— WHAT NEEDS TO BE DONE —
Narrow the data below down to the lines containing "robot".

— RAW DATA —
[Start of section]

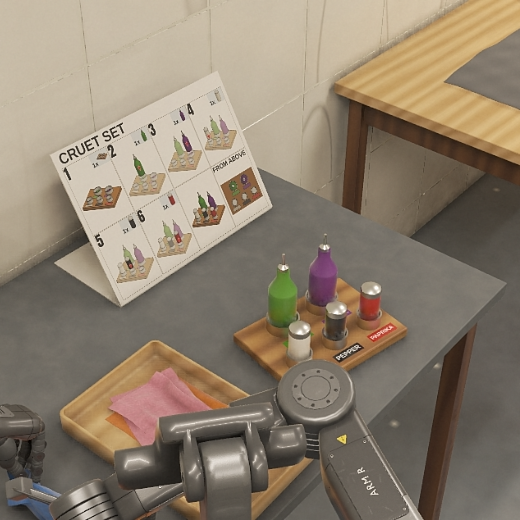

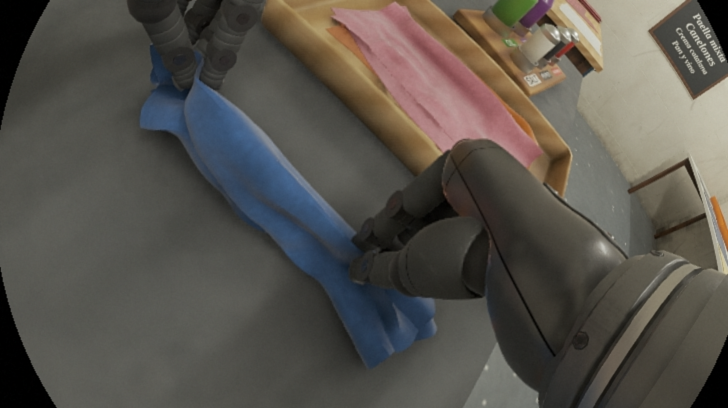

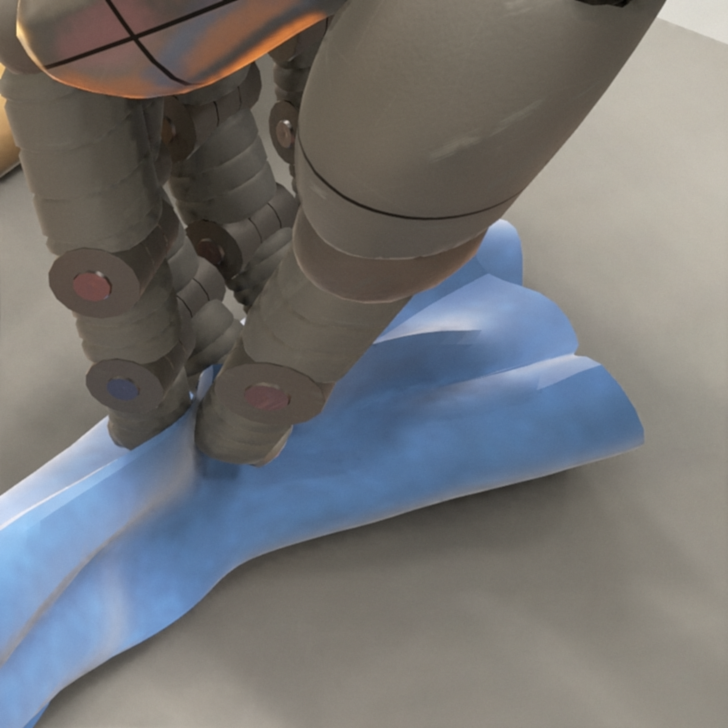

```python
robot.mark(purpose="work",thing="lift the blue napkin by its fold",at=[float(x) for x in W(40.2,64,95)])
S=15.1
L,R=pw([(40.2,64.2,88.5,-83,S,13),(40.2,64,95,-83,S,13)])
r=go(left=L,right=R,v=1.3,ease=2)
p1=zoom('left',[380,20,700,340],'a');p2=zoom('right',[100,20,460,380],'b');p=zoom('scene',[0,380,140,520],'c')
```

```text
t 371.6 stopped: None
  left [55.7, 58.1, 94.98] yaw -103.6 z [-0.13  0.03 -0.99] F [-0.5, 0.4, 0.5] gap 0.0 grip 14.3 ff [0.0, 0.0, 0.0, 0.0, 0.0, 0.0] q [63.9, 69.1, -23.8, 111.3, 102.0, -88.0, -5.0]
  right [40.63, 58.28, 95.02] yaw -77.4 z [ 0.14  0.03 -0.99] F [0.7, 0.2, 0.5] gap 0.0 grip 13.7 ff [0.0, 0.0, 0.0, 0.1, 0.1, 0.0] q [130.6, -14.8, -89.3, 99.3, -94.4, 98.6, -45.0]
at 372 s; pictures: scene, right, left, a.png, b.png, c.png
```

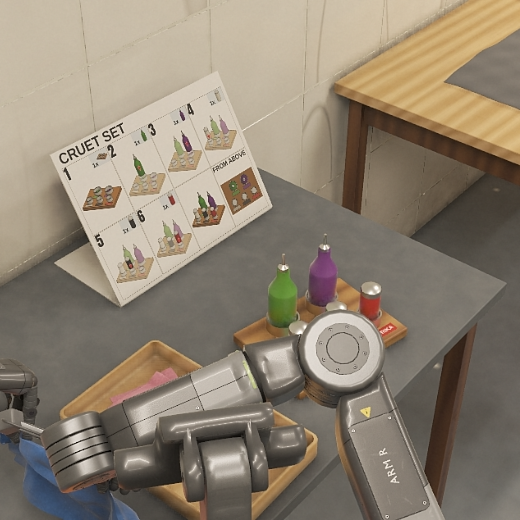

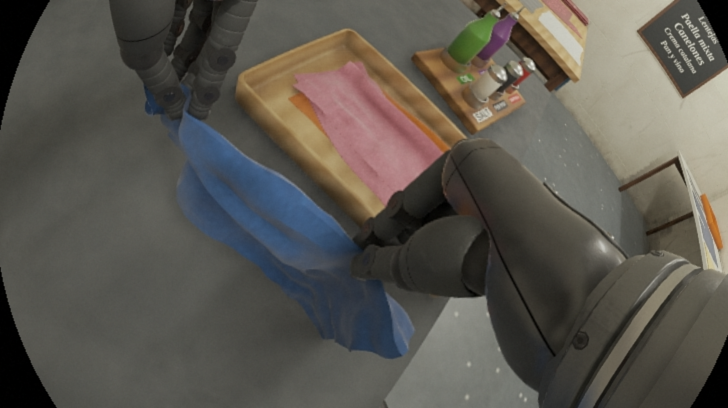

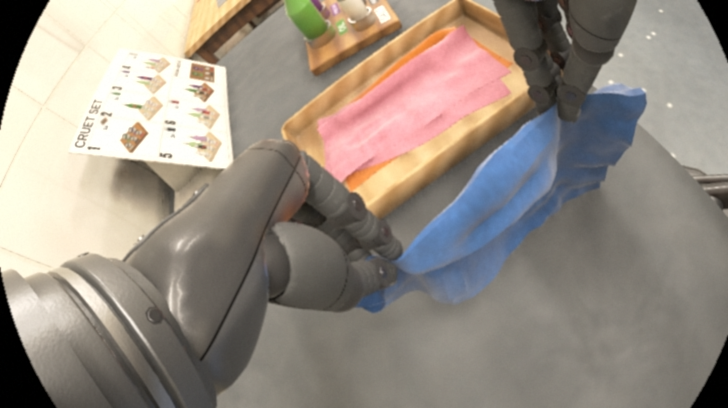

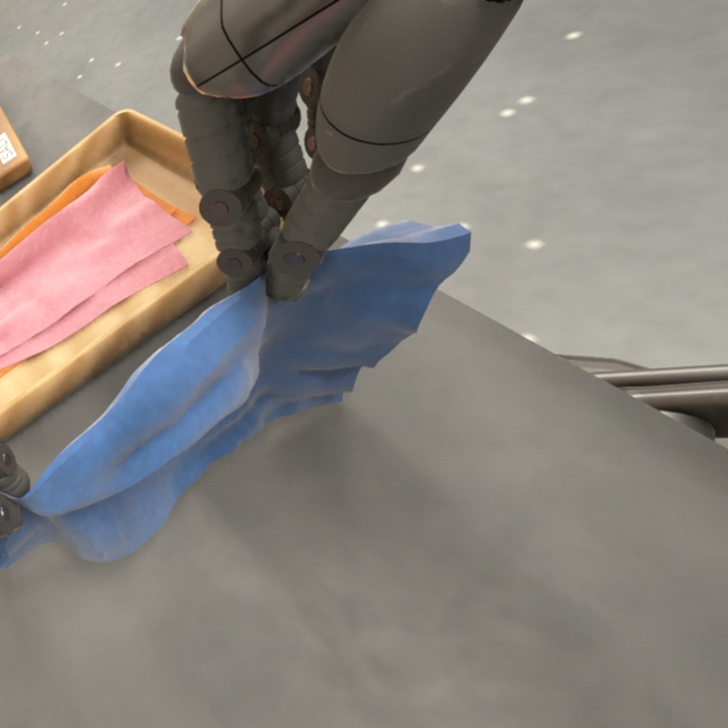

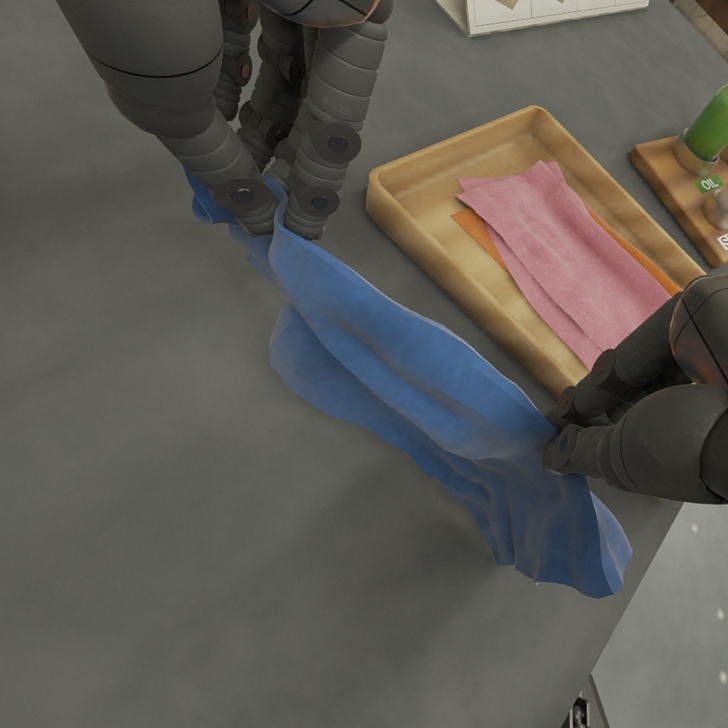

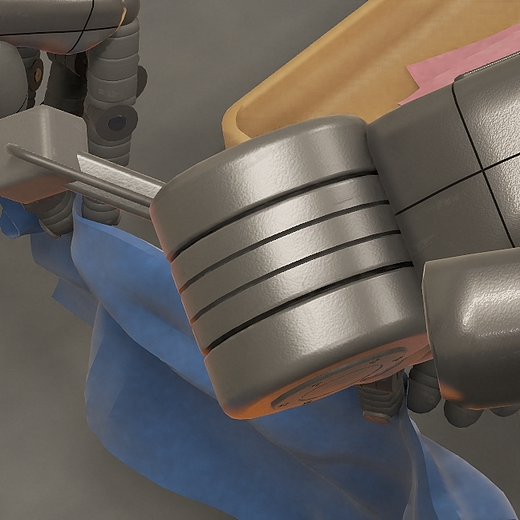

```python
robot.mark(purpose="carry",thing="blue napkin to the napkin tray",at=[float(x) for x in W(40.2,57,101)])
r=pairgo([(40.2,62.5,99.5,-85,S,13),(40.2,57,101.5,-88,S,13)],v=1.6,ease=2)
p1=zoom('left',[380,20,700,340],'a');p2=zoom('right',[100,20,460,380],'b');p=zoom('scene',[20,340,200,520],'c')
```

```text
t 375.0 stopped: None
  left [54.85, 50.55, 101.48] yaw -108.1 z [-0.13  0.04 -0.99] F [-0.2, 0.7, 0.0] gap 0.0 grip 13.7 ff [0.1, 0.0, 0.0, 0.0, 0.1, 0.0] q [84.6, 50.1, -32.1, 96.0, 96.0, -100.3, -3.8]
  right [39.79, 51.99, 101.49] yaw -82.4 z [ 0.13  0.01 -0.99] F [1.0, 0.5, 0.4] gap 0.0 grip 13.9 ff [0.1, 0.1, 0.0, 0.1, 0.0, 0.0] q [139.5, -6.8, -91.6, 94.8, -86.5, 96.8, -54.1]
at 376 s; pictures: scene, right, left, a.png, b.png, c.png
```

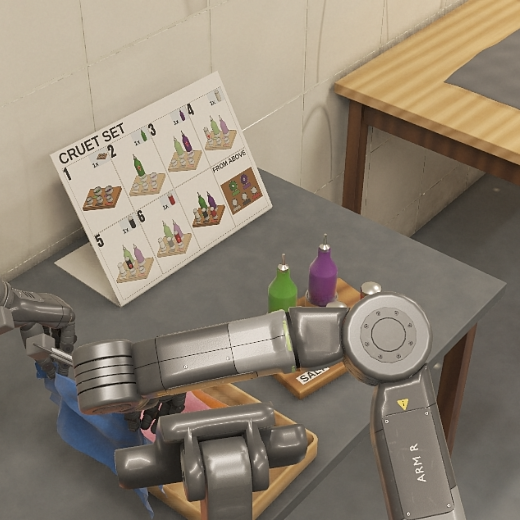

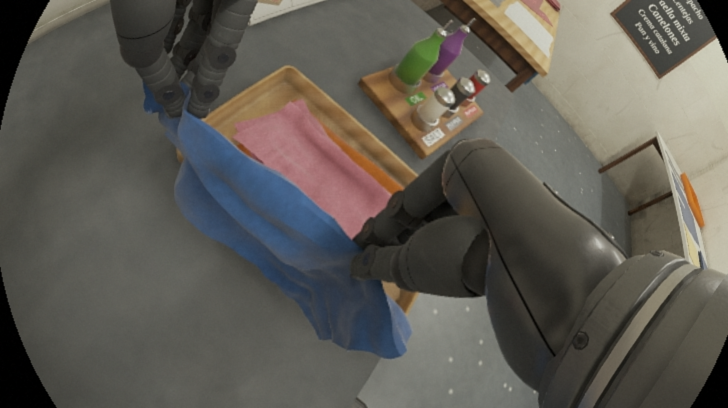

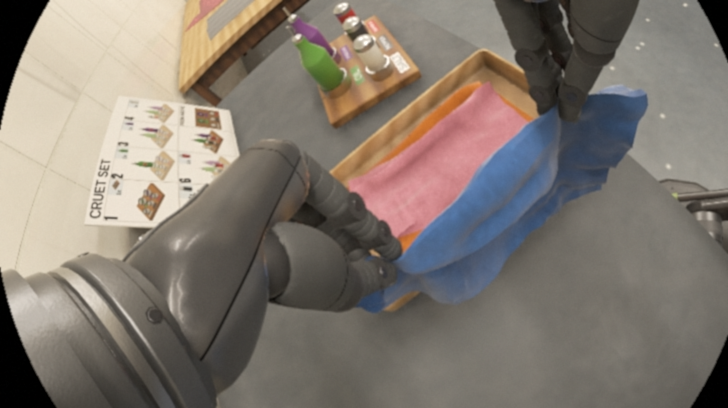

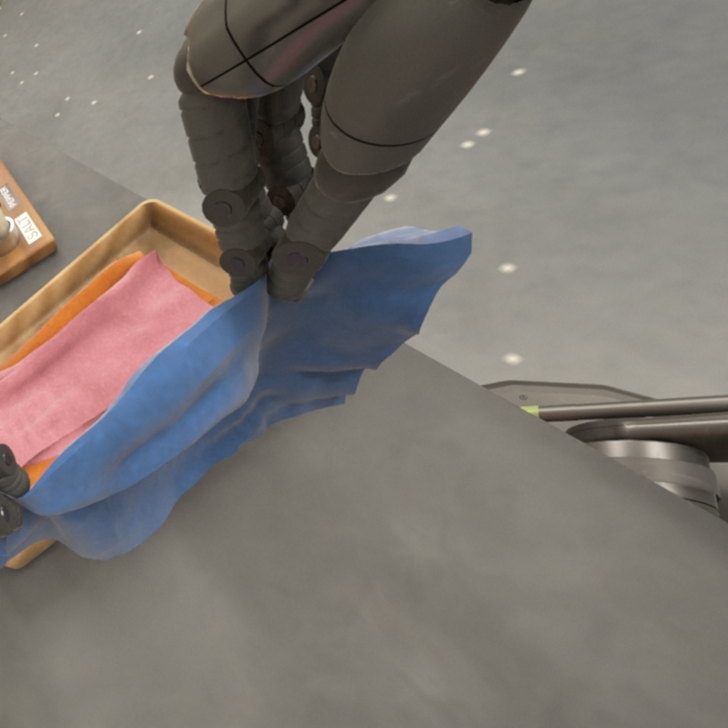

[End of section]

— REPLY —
robot.mark(purpose="work",thing="lift the blue napkin by its fold",at=[float(x) for x in W(40.2,64,95)])
robot.mark(purpose="carry",thing="blue napkin to the napkin tray",at=[float(x) for x in W(40.2,57,101)])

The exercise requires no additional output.